Hyderabad Kingsmen owner says PSL franchise valuation has tripled after debut campaign

Fawad Sarwar said Hyderabad Kingsmen’s market value has risen sharply during the franchise’s first Pakistan Super League season as debate continues around sponsorship economics and franchise costs.

Hyderabad Kingsmen team logo displayed alongside the HBL PSL Pakistan Super League logo.

Hyderabad Kingsmen Owner Fawad Sarwar has claimed the Pakistan Super League expansion franchise has already tripled in value during its debut season, implying a valuation of roughly US$19 million less than a year after the team entered the competition. Speaking in a YouTube interview, Sarwar said the assessment was based on an independent valuation carried out during PSL 11 before the completion of the franchise’s first campaign.

FKS Group, the US-based aviation and healthcare conglomerate owned by Sarwar, secured Hyderabad Kingsmen during the PSL expansion process in January for PKR 175 crore (approx. US$6.27 million).

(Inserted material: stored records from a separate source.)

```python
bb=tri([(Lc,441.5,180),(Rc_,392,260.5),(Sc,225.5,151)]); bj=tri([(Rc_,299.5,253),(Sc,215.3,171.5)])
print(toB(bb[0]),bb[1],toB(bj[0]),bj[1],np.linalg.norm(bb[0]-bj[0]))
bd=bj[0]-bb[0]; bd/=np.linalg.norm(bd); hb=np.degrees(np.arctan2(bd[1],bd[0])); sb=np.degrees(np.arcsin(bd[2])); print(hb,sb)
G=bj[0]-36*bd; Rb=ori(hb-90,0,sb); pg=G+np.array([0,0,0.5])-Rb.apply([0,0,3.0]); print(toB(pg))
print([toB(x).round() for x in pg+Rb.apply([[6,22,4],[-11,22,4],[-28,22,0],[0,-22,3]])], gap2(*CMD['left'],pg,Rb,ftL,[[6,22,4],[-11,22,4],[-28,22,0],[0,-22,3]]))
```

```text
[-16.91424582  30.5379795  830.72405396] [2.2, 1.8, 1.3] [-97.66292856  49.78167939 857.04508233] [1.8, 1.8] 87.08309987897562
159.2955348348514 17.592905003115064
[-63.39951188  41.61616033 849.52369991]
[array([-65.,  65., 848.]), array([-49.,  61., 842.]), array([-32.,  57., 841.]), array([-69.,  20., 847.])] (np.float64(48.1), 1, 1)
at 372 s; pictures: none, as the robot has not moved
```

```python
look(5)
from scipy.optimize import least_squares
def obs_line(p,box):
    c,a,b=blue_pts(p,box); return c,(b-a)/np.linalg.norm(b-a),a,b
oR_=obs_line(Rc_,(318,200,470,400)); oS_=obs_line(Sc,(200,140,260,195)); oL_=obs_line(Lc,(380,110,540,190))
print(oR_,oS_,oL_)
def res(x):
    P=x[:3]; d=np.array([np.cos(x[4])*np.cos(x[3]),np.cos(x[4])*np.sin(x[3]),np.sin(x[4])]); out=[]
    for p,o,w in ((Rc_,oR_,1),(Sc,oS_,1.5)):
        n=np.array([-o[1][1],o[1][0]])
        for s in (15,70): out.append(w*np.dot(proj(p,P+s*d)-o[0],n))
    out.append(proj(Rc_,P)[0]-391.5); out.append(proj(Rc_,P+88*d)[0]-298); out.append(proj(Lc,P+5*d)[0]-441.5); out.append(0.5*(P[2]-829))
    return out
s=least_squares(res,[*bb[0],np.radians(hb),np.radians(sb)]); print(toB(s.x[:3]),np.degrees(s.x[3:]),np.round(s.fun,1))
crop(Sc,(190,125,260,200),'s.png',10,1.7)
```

The franchise recovered from four consecutive defeats at the start of the season to reach the PSL 11 final before losing to Peshawar Zalmi by five wickets.

Fawad Sarwar said in a YouTube interview, “Our Hyderabad franchise hasn’t even completed its first season yet, and a very reputable valuation firm has already told us that our valuation has tripled,”

Sarwar added, “If the franchise was bought for around Rs175 crore, then multiply that by three…. and year one hasn’t even ended yet,”

Franchise valuation gap raises commercial concerns

Sarwar also highlighted the widening financial gap between newer PSL franchises and teams that entered the league during earlier commercial cycles, arguing that the current structure creates challenges in sponsorship negotiations.

Ahead of the 2026-2035 cycle, the Pakistan Cricket Board reassessed franchise values through an Ernst & Young evaluation process. Under that structure, Lahore Qalandars were valued at PKR 98 crore per year (approx. US$3.51 million), while Peshawar Zalmi were assessed at PKR 87 crore (approx. US$3.12 million), compared to PKR 27 crore (approx. US$0.97 million) during the league’s earlier valuation cycle in 2016.

Karachi Kings were valued at just under PKR 80 crore (approx. US$2.87 million), while Multan Sultans were assessed at PKR 85 crore (approx. US$3.05 million) despite originally entering the league at PKR 110 crore (approx. US$3.94 million).

According to Sarwar, teams operating with lower franchise costs have greater flexibility when approaching sponsors, creating pricing pressure for newer entrants that entered the PSL under significantly higher valuations.

“If a sponsor is willing to give us Rs. 40 crore, another cheaper franchise can go and say, ‘Give us Rs. 4 crore instead and we’ll do it for you,’” Sarwar said.

“Since their overall costs are much lower, sponsors choose them instead.”

Hyderabad Kingsmen pursue international commercial growth

Sarwar said Hyderabad Kingsmen are focused on long-term commercial expansion rather than immediate financial returns as the franchise continues developing its sponsorship and media strategy ahead of next season.

“Profitability is also about value creation. Money attracts money. There’s a mindset and a method behind building an asset,” Sarwar said.

He added that discussions are already taking place with major North American banks and credit card companies regarding future sponsorship agreements tied to the franchise.

Sarwar also pointed to the team’s reported digital reach in the United States as one of the factors supporting the franchise’s commercial growth ambitions.

“In the USA alone, our user reach is reportedly over 177 million,” Sarwar said.

The Hyderabad Kingsmen owner further revealed that a major streaming platform is currently producing a documentary centred on the franchise’s debut PSL campaign, with the project expected to target an international audience following release.

Sarwar also expressed confidence that financial balance across the PSL would gradually improve as franchise economics evolve over future commercial cycles.

“This imbalance will only end when all teams come to an equal footing,” Sarwar said.

The Hyderabad Kingsmen owner said he expects the franchise to move towards profitability as the league’s broader commercial structure continues to mature in the coming years.